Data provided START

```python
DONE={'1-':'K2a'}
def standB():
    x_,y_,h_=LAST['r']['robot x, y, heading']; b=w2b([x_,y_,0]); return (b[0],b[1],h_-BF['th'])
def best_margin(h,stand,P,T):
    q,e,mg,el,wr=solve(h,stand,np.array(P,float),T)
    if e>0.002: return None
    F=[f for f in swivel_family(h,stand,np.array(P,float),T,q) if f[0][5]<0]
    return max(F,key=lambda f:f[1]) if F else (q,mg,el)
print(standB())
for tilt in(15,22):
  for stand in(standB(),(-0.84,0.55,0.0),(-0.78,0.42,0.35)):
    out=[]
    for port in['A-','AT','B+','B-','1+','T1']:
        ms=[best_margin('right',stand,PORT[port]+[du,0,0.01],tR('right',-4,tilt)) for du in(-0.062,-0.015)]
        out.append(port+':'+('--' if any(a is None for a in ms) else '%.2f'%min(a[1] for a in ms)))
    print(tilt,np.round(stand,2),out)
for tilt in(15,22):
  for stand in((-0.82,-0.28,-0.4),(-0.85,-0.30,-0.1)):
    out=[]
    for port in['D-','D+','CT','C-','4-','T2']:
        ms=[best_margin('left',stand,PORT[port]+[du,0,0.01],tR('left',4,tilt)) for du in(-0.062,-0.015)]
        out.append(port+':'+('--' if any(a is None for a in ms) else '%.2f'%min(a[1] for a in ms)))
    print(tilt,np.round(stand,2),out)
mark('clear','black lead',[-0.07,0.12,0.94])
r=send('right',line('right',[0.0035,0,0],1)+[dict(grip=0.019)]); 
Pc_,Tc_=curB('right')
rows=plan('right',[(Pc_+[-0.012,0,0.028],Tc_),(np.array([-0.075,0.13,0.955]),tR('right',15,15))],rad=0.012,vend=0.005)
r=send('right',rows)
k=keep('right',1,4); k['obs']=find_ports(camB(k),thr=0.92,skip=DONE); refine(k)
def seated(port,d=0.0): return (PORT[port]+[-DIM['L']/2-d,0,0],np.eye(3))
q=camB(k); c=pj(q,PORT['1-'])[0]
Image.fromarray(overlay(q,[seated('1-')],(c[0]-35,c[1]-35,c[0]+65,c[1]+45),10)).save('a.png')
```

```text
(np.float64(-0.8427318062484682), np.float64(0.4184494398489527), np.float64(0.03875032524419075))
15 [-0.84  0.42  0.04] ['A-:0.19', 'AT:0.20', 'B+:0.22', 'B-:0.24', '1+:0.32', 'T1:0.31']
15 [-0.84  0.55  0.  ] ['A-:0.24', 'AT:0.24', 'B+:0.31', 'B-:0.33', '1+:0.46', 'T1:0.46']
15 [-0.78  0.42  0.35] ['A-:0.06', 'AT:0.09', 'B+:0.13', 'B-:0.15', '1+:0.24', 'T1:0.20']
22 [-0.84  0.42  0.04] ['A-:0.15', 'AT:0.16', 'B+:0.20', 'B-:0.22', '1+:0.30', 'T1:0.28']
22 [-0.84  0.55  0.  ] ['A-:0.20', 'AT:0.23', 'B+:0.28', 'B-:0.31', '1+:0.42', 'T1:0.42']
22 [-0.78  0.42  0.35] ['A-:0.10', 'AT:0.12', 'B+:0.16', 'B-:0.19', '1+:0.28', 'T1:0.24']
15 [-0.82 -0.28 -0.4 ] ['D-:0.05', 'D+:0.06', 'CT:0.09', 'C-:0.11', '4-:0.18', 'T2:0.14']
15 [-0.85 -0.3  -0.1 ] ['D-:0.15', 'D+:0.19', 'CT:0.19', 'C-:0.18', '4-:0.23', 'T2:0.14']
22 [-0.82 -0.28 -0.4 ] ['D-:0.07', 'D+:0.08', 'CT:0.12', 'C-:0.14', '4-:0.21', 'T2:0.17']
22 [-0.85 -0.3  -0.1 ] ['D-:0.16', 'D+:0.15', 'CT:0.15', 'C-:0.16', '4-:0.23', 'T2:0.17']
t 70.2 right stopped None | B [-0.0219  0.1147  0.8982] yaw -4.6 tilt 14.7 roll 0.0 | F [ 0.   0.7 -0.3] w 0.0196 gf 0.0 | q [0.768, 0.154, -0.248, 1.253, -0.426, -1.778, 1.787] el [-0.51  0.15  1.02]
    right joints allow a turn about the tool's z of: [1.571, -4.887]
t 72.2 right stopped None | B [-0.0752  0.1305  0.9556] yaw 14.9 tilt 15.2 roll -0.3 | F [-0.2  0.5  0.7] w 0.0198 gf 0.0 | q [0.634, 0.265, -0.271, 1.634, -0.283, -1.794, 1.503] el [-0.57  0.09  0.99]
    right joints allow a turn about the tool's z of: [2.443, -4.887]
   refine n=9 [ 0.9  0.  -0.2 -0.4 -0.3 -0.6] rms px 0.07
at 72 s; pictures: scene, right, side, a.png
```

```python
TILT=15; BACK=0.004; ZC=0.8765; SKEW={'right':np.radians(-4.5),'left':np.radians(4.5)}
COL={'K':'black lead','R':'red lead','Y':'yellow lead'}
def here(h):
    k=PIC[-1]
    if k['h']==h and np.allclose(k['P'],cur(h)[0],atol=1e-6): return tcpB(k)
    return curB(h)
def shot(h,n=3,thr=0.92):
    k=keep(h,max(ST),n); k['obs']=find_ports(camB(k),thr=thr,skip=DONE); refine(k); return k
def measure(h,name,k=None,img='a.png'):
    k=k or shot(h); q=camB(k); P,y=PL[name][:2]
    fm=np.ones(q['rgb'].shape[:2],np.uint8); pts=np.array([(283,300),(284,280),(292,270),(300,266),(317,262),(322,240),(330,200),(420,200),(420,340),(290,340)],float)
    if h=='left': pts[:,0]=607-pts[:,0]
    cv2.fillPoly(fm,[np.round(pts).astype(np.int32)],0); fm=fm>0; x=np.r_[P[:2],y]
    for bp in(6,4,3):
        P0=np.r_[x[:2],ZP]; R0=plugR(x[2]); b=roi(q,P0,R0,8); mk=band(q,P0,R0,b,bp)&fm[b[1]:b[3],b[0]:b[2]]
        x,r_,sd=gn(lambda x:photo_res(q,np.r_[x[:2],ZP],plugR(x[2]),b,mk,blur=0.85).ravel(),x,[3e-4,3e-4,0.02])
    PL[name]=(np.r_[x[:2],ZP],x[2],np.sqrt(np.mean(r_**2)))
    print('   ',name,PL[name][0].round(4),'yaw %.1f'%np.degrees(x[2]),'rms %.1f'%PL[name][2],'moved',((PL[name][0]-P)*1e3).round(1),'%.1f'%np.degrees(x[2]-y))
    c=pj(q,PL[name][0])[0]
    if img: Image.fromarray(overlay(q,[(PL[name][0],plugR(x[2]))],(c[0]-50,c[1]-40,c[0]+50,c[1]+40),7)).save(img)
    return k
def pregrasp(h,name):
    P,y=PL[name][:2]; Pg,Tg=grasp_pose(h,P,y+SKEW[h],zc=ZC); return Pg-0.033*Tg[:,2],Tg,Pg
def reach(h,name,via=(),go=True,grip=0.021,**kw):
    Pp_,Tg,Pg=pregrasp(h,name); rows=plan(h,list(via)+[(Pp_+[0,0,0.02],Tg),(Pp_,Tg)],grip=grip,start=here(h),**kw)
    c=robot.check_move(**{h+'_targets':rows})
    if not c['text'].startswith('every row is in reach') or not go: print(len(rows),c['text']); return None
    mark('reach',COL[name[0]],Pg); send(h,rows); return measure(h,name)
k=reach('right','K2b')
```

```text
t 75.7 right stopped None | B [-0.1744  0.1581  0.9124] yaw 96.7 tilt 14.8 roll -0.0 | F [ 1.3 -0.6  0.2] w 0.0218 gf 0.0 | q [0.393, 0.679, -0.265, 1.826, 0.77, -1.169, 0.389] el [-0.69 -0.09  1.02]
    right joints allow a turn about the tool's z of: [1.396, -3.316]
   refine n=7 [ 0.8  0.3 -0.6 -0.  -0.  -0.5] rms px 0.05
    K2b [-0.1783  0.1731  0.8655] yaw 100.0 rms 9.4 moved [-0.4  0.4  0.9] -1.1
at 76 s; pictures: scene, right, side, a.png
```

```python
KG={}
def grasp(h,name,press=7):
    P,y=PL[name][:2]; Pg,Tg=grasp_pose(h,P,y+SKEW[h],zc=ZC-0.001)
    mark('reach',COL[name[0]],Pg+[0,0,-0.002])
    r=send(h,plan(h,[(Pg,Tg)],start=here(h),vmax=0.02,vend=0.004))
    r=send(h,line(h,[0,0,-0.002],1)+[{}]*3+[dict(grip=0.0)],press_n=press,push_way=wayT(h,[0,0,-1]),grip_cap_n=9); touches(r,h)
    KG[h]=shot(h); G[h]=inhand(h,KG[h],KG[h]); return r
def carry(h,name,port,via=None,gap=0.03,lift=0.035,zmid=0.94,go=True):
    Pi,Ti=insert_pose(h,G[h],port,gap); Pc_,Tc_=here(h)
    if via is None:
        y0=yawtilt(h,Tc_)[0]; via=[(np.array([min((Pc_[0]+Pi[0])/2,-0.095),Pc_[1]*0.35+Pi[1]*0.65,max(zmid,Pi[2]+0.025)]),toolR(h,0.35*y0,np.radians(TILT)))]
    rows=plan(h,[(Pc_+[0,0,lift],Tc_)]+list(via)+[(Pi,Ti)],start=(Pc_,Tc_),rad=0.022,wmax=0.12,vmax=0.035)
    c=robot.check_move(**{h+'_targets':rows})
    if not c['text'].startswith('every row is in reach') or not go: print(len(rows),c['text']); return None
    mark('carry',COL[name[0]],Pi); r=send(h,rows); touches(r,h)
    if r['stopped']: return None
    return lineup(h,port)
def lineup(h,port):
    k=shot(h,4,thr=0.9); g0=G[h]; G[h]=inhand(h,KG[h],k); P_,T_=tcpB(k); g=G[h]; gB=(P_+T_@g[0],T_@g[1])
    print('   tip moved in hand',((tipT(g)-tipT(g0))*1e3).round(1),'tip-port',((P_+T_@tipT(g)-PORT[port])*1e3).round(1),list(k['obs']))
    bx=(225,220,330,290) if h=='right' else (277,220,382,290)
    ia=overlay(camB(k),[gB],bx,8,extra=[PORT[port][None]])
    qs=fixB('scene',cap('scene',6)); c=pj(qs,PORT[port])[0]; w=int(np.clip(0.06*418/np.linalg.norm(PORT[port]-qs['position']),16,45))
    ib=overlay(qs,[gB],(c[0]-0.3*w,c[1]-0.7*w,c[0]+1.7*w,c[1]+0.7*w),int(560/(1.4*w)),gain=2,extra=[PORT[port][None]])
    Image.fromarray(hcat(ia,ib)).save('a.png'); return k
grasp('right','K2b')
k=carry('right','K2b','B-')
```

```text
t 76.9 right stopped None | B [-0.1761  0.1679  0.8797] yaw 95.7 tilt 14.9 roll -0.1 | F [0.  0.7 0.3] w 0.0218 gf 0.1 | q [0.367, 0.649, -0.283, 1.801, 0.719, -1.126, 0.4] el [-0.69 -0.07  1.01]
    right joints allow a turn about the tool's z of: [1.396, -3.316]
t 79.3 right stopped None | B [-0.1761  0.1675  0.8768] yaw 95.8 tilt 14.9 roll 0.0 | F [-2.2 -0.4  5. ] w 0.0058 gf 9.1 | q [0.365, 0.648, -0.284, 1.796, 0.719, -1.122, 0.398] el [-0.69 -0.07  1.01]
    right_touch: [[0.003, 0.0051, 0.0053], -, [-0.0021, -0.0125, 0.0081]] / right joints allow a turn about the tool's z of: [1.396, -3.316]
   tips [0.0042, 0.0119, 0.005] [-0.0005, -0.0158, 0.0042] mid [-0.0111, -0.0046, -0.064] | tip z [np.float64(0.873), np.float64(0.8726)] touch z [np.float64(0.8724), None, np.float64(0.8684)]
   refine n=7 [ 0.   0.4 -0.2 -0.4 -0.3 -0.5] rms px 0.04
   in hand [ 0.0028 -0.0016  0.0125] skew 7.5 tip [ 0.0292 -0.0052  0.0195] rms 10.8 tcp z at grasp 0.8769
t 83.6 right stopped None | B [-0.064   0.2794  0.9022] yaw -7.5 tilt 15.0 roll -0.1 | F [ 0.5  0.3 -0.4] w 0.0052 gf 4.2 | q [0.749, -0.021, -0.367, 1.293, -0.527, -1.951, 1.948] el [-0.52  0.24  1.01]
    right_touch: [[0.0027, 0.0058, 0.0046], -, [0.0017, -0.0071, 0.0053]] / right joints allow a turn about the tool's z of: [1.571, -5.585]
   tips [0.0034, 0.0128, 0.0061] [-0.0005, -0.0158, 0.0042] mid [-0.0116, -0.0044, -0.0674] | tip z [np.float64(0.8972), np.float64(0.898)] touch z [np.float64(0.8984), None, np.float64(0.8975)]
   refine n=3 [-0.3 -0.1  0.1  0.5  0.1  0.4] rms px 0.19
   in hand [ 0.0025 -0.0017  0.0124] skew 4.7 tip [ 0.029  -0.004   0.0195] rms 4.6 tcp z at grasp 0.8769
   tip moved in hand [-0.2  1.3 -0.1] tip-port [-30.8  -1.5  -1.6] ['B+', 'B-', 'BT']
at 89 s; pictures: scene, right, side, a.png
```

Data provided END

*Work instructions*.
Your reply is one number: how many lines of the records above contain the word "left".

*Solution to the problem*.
3